Nunca se lo devolví. Cuando me lo pidió de regreso, terminó haciendo un gesto que yo interpreté como de “quédatelo”. Probablemente tenía otro. Tenía muchísimos libros. Después de cada comida navideña que inaguraba las vacaciones del taller, caminábamos todos juntos hasta el salón de lectura, donde nos encontrábamos con paquetes de libros seleccionados por Vicente sobre la mesa. Todos tenían el relieve de su

Ex libris. Durante quince minutos nos peleábamos cortésmente por Fuentes, McCarthy, Márai, Cortázar o Vargas Llosa, antes de proceder a la última lectura del año, contagiados por un ligero estado de embriaguez, producto del alcohol tomado en pequeñas cantidades durante la comida.

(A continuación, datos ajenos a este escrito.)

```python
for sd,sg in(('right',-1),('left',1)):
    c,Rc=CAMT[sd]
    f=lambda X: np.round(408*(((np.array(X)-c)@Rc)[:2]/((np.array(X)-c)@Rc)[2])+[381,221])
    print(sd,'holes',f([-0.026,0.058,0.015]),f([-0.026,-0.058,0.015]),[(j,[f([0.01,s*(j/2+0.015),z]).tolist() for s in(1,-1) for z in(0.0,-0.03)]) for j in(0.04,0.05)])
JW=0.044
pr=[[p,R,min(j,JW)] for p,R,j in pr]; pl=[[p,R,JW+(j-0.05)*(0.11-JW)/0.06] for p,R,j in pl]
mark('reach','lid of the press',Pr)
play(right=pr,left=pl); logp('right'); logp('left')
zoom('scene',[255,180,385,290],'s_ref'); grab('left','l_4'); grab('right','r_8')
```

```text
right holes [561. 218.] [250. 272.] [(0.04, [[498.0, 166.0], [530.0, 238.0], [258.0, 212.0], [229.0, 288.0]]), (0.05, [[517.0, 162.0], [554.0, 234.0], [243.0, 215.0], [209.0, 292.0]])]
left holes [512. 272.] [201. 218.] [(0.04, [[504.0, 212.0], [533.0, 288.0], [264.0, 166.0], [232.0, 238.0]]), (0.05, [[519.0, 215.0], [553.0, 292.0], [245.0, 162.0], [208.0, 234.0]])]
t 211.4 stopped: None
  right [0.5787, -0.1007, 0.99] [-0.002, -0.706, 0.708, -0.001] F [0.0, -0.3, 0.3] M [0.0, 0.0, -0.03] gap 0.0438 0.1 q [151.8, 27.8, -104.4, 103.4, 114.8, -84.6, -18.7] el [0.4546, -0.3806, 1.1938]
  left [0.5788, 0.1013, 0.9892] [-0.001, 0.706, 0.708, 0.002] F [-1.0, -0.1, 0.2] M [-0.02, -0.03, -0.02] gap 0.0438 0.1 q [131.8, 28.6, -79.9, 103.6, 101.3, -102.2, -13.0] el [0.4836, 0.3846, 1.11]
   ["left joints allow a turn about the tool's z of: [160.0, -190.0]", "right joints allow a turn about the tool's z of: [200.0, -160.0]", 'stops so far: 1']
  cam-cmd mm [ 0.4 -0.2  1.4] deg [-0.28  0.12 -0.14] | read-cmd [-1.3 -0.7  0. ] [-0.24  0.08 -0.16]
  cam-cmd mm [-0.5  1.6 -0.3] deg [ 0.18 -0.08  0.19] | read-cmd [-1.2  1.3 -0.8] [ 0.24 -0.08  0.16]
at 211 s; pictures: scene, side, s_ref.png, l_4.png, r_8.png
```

Hace unos meses, fuimos todos a Cuernavaca a una especie de retiro literario. El aislamiento alimentaba la idea de la mística del taller. Durante tres días nos dedicábamos a leer, comentar, beber y conversar. Era la segunda vez que lo hacíamos, la primera cometí el error de ser pareja de Vicente en el dominó. Mis estrategias vacías y conocimiento prácticamente nulo del juego provocaron una ira deportiva en mi compañero, que a pesar de mis pésimas decisiones, logró que la derrota no fuera por goliza. Nos dejaron en 68. Nunca más volví a tenerlo de compañero de juego.

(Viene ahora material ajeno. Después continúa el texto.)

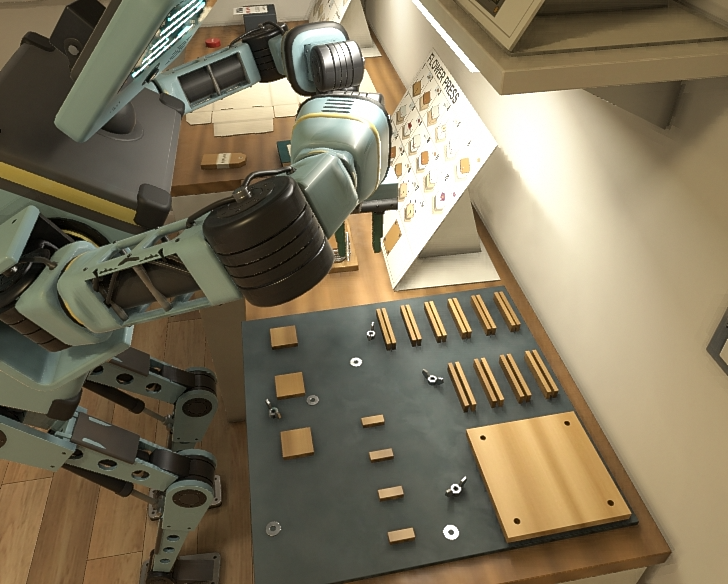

La segunda vez no hubo dominó. Más bien mucha plática, antes, durante y después de la lectura. La última noche, después de cenar nos reunimos en el bar del hotel que estaba a un lado de la alberca, disfrutando de una noche cálida y tranquila. Vicente bebía un whisky, como a él le gustaba, mientras la conversación giraba en torno a Dios.

Fernando, a quien sus amplios conocimientos teológicos y el hecho de tener un carnet de acceso a la biblioteca del Vaticano lo facultaban de sobra para darle sazón a la plática, planteaba la idea de la injerencia de Dios sobre el hombre. Vicente argumentó que eso era imposible.

-La existencia de Dios no está en duda, pero su intrusión en la vida del hombre sí que lo está.

-¿Por qué dices eso? - Preguntó Fernando.

Vicente echó el cuerpo ligeramente hacia atrás y levantó los brazos, como queriendo agarrar una bola de aire.

-El Big Bang es la teoría científica más aceptada acerca del origen del universo.

Ésta dice que en sus primeros momentos, el universo consistía en una energía terriblemente densa y que en un micro instante se expandió de manera espectacular hasta formar el cosmos que conocemos hoy en día.

Fernando asintió.

-Pues bien, según esta teoría, la expansión del universo puede ralentizarse hasta detenerse por completo y así empezar a contraerse.

-El Big Crunch- dijo Fernando.

-Eso, el Big Crunch. Eso quiere decir que la contracción del universo, aunque le lleve miles de millones de años, volverá a crear de nuevo una concentración de energía que con el tiempo volverá a ser inmensamente densa, para dar paso a otro Big Bang que expandirá el universo, que a su vez se detendrá y se volverá a contraer para volverse a expandir creando un ciclo infinito.

Vicente echó el cuerpo levemente hacia adelante mientras sus ojos brillaban.

-Esa es la respiración de Dios.

No recuerdo si después de ese axioma teocientífico el tema se dio por cerrado, pero lo que sí sucedió es que la idea se me quedó labrada en la mente, como la cantera de las iglesias. Y ahora que lo pienso a la distancia, me revela una de las características más bellas y sobresalientes de Leñero: su capacidad única de conciliar y engrandecer las monumentales y complejas ideas de este mundo maravilloso.

Hasta siempre Maestro.

México D.F., 3 de diciembre del 2014.